Any help is appreciated greatly. Thank you so much!

You have all right parts and pieces but the problem is actually simpler than you're making it:

user_input = input("Please enter a word or sentence: ")
user_input = user_input.replace(" ", "")
user_input = user_input.lower()

char_dict = {}

for character in user_input:
    char_dict[character] = char_dict.get(character, 0) + 1

for character in sorted(char_dict):
    print(character, ":", char_dict[character])

OUTPUT

> python3 test.py
Please enter a word or sentence: apple
a : 1
e : 1
l : 1
p : 2
>

You can try this one too:

string = "apple" #Input string
string = string.replace(" ","").lower() #In case of whitespace
setString = sorted(map(lambda i : [i,string.count(i)], set(string)))
for i in setString:
    print("%s : %d" % (i[0],i[1]))

Output:

a : 1
e : 1
l : 1
p : 2

This is how I would write your program, using collections.Counter and the new-fangled f-strings :

from collections import Counter
word = input("What is your word? ")
letter_counts = Counter(word.lower())
sorted_letter_counts = sorted(letter_counts.items())
for letter, count in sorted_letter_counts:
    print(f"'{letter}' = {count}")

Maybe you can create some list of 'used symbols' and after you count any symbol, just add it to list.

usedsymb=[]
for character in user_input:
    if usedsymb.count(character)==0:
        char_dict[character] +=1        (this will add 1)
        usedsymb.append(character)

You get 'p' twice because you are looping across the word 'apple' which has 'p' in it twice.
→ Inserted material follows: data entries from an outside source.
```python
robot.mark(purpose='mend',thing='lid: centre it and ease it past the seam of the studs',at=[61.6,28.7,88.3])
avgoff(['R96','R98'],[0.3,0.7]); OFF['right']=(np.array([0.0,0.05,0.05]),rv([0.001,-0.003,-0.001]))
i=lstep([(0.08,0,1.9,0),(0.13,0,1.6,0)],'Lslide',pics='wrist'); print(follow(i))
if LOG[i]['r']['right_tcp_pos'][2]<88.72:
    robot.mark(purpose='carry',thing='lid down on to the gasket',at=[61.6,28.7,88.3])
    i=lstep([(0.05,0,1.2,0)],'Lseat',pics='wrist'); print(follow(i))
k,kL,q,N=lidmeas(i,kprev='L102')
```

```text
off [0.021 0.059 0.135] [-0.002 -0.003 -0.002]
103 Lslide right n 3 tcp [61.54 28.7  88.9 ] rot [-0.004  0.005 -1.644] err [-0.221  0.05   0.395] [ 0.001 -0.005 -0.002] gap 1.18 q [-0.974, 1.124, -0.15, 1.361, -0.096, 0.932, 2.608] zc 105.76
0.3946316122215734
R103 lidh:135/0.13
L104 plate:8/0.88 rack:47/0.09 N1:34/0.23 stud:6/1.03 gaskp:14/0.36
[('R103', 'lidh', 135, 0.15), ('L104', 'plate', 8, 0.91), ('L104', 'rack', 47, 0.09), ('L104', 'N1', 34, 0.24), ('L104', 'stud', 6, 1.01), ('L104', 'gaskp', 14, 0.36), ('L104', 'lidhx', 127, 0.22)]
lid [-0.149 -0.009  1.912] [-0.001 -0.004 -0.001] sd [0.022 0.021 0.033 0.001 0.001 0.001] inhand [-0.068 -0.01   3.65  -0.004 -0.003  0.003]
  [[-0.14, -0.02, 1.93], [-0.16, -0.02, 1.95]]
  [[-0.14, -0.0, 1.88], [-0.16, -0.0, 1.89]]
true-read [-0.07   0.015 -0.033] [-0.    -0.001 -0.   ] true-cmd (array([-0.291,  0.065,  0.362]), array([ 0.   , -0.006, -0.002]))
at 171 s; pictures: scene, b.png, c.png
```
Try looping across the sorted list of keys in your dictionary as that will only ever have one unique key for each character.

So changing the 2nd to last line, and removing a couple of no longer needed lines :

char_dict = {}
user_input = input("Please enter a word or sentence: ")
user_input = user_input.replace(" ", "")
user_input = user_input.lower()

for character in user_input:
    char_dict[character] = 0
for character in user_input:
    char_dict[character] = char_dict[character] + 1
for character in sorted(char_dict.keys()):
    print (character, ":", char_dict[character])

The one better solution I could think of is using the collections package in Python. It is a design pattern. The collection package has a method Counter which will give solution to your problem.

It is pretty simple and easy to use.

Following is the code block for that.

input_string = "apple" from collections import Counter result = Counter([i for i in input_string]) print (result)

This should do the magic trick for you. It is often better to use the design patterns because they will ease the work.

Using counter, you get your desired result in very few lines of code.